El primer paso, y el más crucial, es la recuperación de la figura del adulto educador. Como señala la pedagoga sueca Inger Enkvist, una de las voces más lúcidas en la crítica a los sistemas educativos modernos, «lo esencial en la educación es la relación entre una persona que sabe y quiere enseñar y otra que quiere aprender». Hemos diluido esta verdad fundamental en un mar de metodologías en el que el maestro ha pasado de ser un transmisor de conocimiento a un simple «facilitador» o «acompañante emocional». La educación de calidad requiere adultos —maestros, profesores, padres— que tengan una propuesta clara, un horizonte de sentido que ofrecer. Requiere sujetos educativos que no tengan miedo de ejercer su autoridad, entendida no como autoritarismo, sino como el reconocimiento que proviene del saber y de la experiencia.
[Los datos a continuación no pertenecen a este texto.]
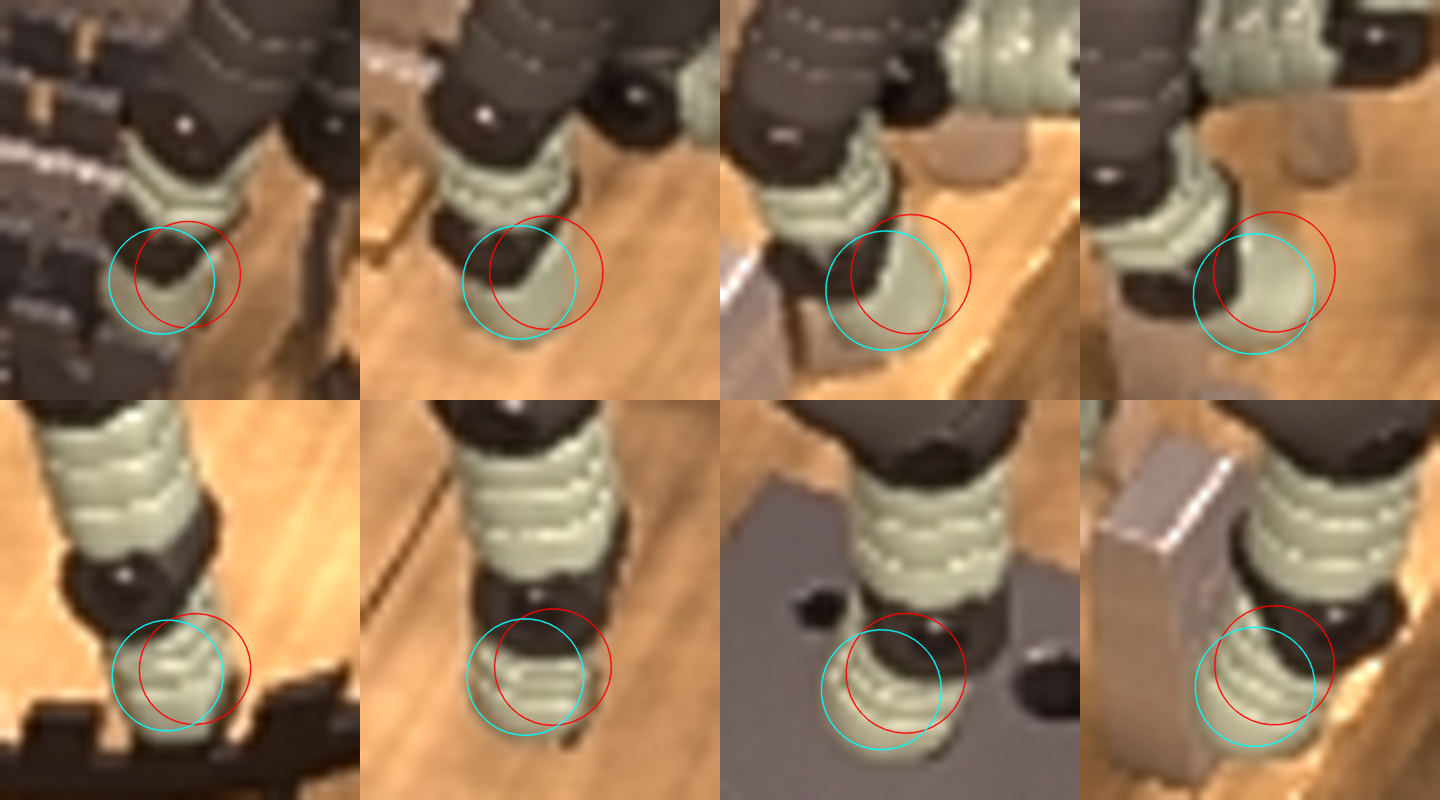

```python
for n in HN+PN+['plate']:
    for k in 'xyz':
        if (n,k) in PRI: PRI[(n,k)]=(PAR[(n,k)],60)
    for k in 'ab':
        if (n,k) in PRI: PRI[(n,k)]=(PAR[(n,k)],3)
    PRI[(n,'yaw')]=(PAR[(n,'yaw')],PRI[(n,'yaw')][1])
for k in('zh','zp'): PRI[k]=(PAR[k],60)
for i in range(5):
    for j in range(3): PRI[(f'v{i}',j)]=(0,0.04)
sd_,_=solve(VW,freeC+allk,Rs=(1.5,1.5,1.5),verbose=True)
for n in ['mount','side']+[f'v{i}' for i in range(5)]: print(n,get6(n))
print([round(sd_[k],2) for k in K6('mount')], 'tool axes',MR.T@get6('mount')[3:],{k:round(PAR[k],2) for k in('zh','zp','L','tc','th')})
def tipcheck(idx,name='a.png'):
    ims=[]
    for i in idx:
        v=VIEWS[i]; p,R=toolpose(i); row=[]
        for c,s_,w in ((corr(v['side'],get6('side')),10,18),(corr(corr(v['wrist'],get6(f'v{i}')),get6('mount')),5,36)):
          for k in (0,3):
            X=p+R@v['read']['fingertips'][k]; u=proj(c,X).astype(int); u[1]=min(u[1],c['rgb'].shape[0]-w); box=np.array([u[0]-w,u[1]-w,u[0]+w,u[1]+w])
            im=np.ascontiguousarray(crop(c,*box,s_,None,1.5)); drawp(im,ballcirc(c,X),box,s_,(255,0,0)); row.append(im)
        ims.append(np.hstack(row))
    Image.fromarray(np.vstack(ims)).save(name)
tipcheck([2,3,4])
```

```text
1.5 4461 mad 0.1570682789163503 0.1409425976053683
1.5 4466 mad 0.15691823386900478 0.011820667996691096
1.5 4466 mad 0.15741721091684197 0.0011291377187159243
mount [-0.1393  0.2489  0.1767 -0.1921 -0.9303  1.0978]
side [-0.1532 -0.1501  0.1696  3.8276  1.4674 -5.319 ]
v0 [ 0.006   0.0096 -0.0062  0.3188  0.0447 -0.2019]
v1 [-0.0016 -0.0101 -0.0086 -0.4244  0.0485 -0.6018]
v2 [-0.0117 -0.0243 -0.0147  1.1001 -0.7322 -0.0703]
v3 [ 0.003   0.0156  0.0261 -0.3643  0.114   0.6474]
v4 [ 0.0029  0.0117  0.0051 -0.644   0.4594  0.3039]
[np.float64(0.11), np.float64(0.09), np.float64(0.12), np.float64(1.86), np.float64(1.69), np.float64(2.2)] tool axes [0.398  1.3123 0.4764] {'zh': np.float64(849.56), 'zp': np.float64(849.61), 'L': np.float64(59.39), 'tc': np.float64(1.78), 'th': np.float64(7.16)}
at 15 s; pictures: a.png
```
Un ejemplo de éxito en el que este principio se pone en práctica de manera ejemplar lo encontramos en modelos como el de las escuelas KIPP («Knowledge Is Power Program») en Estados Unidos, que ya mencionamos. Más allá de su currículo exigente, la clave de su éxito en entornos vulnerables es la creación de una cultura escolar basada en expectativas altas y en la presencia constante de adultos que actúan como referentes. Los profesores no solo enseñan materias; transmiten valores como la perseverancia, el optimismo y el autocontrol. Allí, la cultura del esfuerzo no es una imposición, sino una consecuencia lógica de un entorno en el que los adultos creen firmemente en el potencial de cada alumno y lo acompañan en el camino para alcanzarlo. Este modelo demuestra que la excelencia académica y la formación del carácter no son objetivos excluyentes, sino dos caras de la misma moneda.
El segundo camino ineludible para la recuperación de la educación en Cataluña es volver a dotar de contenido al currículo, y esto pasa necesariamente por la revitalización de las humanidades. Hemos caído en la trampa utilitarista de creer que solo es valioso aquello que tiene una aplicación técnica inmediata. Hemos arrinconado la filosofía, la literatura, la historia y el arte, considerándolas disciplinas secundarias. Al hacerlo, hemos vaciado la escuela de su principal poder transformador: la capacidad de conectar al alumno con las grandes preguntas de la condición humana.
¿Cómo podemos esperar que un adolescente construya un pensamiento crítico si no lo hemos expuesto al diálogo con Platón, a la complejidad moral de Shakespeare o a la profundidad poética de Verdaguer? Los clásicos no son textos polvorientos; son conversaciones vivas con las mentes más brillantes de la historia. La literatura nos enseña empatía, nos permite vivir otras vidas y comprender la complejidad del alma humana. La filosofía nos dota de las herramientas para argumentar, para cuestionar nuestras propias certezas y para buscar la verdad. Las humanidades, en definitiva, son el auténtico gimnasio de la inteligencia y del espíritu. No educan para un trabajo concreto, sino para la vida en su totalidad.
Por tanto, una propuesta clara para la educación en Cataluña debería incluir un «Plan de Rescate de las Humanidades». Esto implica no solo más horas lectivas, sino un cambio de paradigma en la manera de enseñarlas: de forma exigente, cronológica y centrada en la lectura directa de las grandes obras. Se trata de recuperar el canon, no como un dogma inamovible, sino como un punto de partida sólido para poder dialogar con el mundo.
En definitiva, la educación que necesitamos no surgirá de la última innovación tecnológica ni de la moda pedagógica más reciente. Surgirá de la valentía de volver a aquello que siempre ha funcionado: adultos comprometidos que transmiten un conocimiento rico y profundo, una cultura del esfuerzo que trata al alumno con el respeto de quien espera lo mejor de él, y un currículo en el que las humanidades vuelvan a ocupar su lugar central. La educación no es solo preparar para un futuro laboral; es, sobre todo, transmitir un legado cultural que nos haga más humanos y más libres. Este es el camino, y es urgente empezar a recorrerlo.